Uneasiness filled her every breath and she didn’t understand why the police seemed so engrossed with Jean’s death. "How did my husband die?"

"I’m asking the questions, Mrs. Cuvier," the detective said, ignoring her query. "Did you and your husband have an argument last night?"

She paused looking at the man, uncertain how to answer the question. "We had a slight disagreement"

You selfish bastard! The words she had yelled at Jean reverberated through her mind and she knew she could never tell them the whole truth about their quarrel. Otherwise they would think she had been involved in his death.

"What was the fight about?"

"It was such a minor disagreement, I scarcely recall," she lied. "I think I’ve told you enough. You need to tell me why you’re asking all these questions."

The detective gazed at her, his eyes cold. The room became silent and she felt like hundreds of eyes were focused on her. A creeping sensation started along the base of her spine and suddenly she felt afraid. Everyone stared at her as if she had done something horrible.

Even the bird that chirped noisily through the window had ceased its singing and all sound was suspended in uncanny silence.
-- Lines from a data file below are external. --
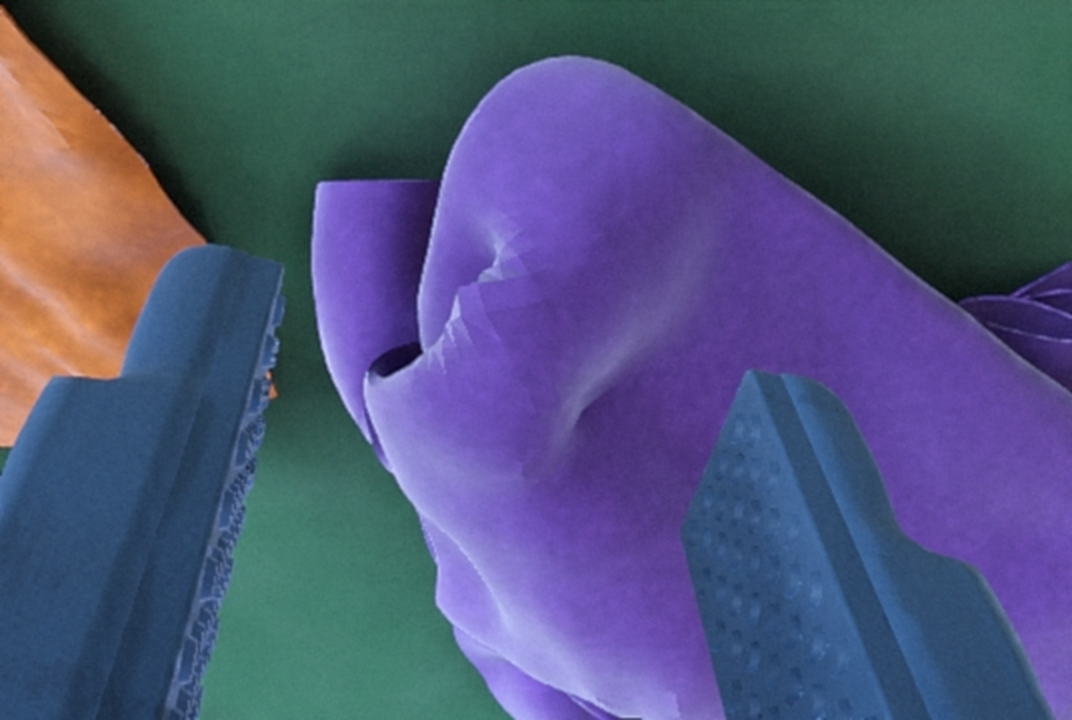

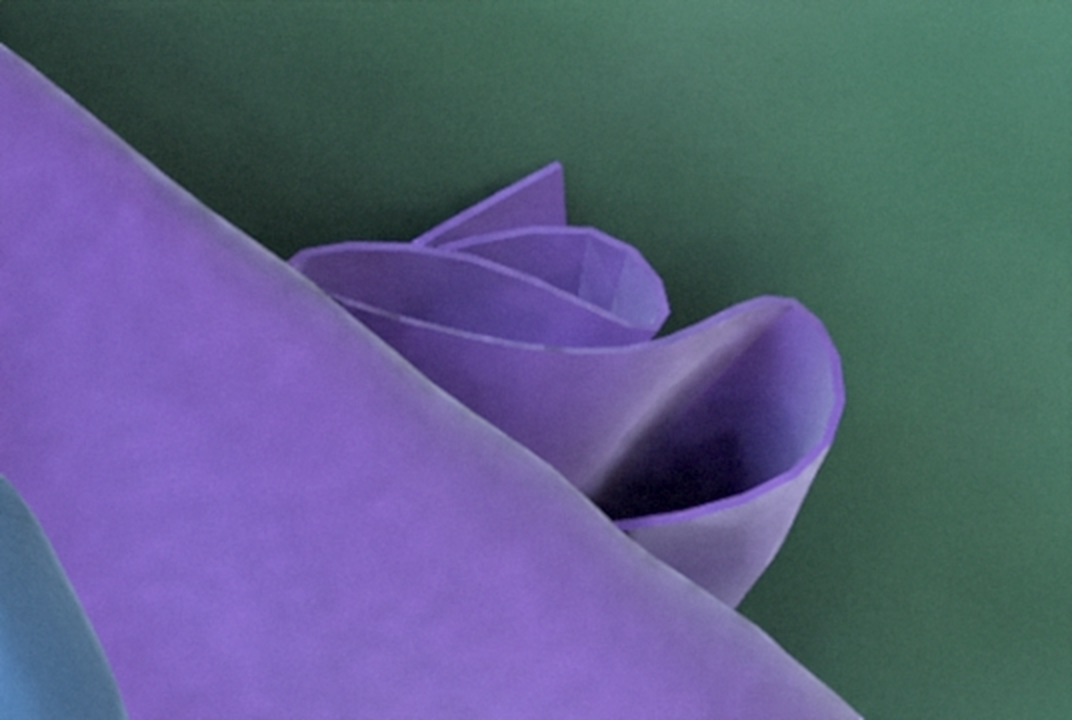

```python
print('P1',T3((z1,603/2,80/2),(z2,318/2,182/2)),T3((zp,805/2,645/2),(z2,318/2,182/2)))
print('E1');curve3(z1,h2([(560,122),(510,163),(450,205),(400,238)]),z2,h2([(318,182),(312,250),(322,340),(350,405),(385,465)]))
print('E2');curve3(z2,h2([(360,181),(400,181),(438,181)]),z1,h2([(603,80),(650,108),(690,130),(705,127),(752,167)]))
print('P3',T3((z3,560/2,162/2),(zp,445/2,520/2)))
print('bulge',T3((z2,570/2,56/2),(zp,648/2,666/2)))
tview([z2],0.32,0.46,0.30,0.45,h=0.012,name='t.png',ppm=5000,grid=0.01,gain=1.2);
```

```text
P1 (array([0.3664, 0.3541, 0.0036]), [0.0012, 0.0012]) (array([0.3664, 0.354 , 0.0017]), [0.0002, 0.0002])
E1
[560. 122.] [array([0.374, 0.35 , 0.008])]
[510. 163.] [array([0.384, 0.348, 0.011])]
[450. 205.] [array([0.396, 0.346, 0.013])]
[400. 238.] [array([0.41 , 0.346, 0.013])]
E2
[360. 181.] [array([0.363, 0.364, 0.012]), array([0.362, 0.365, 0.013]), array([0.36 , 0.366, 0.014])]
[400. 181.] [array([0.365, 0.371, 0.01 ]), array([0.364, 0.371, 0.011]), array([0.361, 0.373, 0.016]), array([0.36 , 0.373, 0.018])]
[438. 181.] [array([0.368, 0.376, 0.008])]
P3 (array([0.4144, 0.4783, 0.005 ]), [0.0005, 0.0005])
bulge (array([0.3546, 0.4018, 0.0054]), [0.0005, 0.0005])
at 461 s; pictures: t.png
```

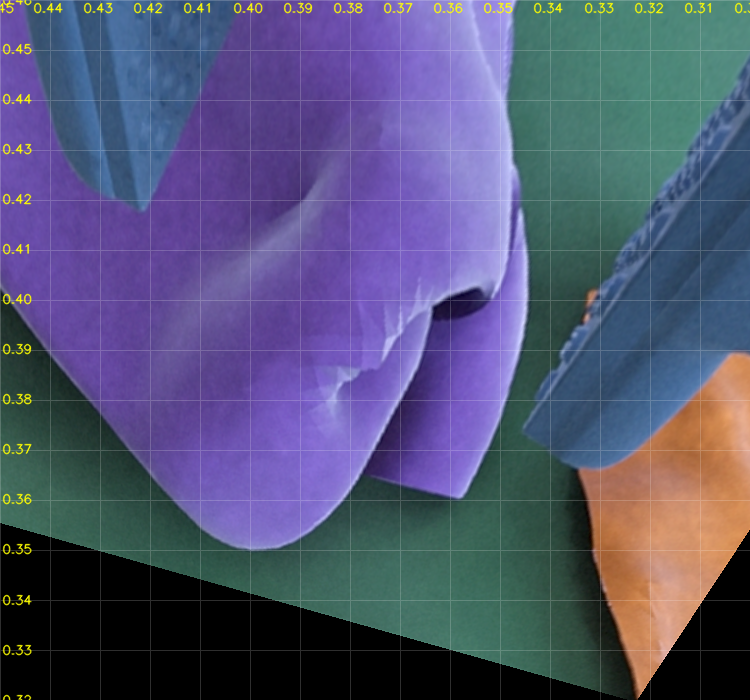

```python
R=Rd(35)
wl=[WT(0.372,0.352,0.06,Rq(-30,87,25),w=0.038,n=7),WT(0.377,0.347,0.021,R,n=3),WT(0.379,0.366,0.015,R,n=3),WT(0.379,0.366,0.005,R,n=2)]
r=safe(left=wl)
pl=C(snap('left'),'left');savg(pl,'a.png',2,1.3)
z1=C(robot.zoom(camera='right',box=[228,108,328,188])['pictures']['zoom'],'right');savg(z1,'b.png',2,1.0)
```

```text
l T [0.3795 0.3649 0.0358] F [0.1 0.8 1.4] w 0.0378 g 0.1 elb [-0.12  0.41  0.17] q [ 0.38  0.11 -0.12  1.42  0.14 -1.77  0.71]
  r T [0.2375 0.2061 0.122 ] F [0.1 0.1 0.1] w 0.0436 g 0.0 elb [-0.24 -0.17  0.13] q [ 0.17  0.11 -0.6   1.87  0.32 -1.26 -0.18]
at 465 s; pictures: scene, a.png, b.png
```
"How did my husband die?" she insisted, her voice rising. The detective watched her, his beady eyes intent. "Tell me!"

"According to Doctor Benson, your husband was poisoned."

The room seemed to fade as Layla felt her body go numb. Poisoned? "Oh—Oh my. No. It couldn’t be, that’s impossible."

As soon as she uttered the words, she knew a whole host of people who would like to see her husband dead. And before the day was over, there would probably be even more who cheered at the news.

"Oh, God!" she said, realizing the depth of trouble that would soon surround her.

"Can you tell me what your husband ate or drank last night?"

Uneasy, Layla swallowed. "I don’t know what he had for supper, since he wasn’t here. I gave him his usual cup of tea before he went to bed."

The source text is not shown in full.